Synopsis -- Not surprisingly, the broadband noise in terms of RIN at the DCPDs seems to grow proportionally to the carrier field amplitude in the interferometer.


[Cross correlated noise in DCPDs]

Here is a plot of cross-correlated noise between OMC DCPDs A and B. DARM loop suppression is removed by a post process.

For comparison, I overlaid the cross correlated spectrum of a 50 W lock which is from Sep 30th (30115). For both data, the OMC DCPD sum current was held at 20 mA by the DARM loop. It is clear that the mid-power lock (27 W in blue) has a slightly lower noise level in 200 Hz - 2 kHz. The high power lock has a much higher noise level above 2 kHz. I attach the plot in fig format as well. The pcal calibration line at 331.9 Hz for the mid-power lock was smaller than the high power lock by 20 %. Qualitatively, this is due to the higher optical gain in the high power lock although the ratio ideally should be sqrt( 27 W / 50 W ) = 36% instead of 20%. Probably this discrepancy can be partly due to the smaller recycling gain for the high power lock.

Now, if one scales the mid-power spectrum so that both the pcal lines have a same height at 331.9 Hz, it gives you the following plot.

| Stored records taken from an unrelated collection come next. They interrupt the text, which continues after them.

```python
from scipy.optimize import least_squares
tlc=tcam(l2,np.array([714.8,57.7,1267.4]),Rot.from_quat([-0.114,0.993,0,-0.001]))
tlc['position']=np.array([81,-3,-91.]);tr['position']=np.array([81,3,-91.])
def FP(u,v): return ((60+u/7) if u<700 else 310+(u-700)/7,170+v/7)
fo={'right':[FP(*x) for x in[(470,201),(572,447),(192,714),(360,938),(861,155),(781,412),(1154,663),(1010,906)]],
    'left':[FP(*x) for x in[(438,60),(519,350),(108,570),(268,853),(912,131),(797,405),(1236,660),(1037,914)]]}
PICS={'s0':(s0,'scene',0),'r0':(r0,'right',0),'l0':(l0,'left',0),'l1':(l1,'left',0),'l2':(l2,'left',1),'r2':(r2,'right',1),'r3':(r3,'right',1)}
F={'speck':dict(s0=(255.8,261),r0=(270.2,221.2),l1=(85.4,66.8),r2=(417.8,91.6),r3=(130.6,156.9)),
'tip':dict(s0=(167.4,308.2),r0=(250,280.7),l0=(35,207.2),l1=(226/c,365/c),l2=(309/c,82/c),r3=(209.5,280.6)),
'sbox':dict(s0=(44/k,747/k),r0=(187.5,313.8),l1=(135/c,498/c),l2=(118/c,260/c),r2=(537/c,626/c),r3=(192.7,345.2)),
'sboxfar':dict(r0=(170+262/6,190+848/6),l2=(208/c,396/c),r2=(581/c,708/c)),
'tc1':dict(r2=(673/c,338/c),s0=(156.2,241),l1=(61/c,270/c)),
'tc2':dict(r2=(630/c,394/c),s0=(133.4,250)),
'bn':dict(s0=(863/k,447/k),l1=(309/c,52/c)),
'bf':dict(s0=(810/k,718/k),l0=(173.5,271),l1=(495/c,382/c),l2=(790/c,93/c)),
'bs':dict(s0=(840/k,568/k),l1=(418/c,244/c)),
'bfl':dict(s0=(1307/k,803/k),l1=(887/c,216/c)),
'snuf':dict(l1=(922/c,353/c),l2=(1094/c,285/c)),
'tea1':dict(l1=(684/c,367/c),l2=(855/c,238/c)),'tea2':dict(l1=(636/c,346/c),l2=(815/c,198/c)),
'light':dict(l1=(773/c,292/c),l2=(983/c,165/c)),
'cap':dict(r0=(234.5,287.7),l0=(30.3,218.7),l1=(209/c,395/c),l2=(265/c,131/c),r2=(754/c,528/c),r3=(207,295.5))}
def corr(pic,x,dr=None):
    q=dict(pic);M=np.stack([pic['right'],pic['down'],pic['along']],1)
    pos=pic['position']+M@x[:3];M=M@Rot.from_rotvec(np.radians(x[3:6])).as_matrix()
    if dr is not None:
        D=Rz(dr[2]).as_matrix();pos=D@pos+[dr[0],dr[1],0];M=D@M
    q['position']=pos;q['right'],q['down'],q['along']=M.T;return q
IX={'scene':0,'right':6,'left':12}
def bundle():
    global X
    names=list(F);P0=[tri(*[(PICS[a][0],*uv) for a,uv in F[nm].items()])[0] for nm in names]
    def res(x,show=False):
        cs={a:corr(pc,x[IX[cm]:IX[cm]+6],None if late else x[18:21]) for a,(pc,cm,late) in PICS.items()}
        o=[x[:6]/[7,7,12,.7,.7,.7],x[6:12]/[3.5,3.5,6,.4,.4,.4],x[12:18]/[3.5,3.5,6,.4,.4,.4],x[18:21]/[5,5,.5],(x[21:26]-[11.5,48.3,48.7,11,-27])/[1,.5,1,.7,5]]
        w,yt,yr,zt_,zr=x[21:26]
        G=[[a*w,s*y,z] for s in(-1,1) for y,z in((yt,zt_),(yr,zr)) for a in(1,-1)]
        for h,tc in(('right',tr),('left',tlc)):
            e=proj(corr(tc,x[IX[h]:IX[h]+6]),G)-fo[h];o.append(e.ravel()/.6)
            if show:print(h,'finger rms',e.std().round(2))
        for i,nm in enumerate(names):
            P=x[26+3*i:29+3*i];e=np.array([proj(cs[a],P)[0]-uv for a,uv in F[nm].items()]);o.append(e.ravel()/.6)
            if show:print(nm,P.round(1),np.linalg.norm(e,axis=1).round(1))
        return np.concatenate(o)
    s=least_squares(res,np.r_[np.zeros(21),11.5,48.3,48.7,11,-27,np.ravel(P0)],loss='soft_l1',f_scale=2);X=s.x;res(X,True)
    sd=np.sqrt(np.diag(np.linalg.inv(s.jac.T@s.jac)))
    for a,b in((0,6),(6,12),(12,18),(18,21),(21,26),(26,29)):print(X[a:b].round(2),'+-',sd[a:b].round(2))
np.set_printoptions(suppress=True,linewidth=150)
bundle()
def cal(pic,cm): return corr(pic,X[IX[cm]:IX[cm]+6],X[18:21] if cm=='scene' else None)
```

The two curves overlap more in 200 Hz- a few kHz. This simply means that the broadband noise scales with the field amplitude of the carrier light circulating the arm cavities. Because the DARM optical gain also scales with the carrier field amplitude in the same way, this unfortunately means that the calibrated displacement noise does not change regardless of the laser power level. This rules out some local electronics pickup/cross-talks, but does not rule out laser noise couplings (jitter, intensity, frequency) or displacement noise.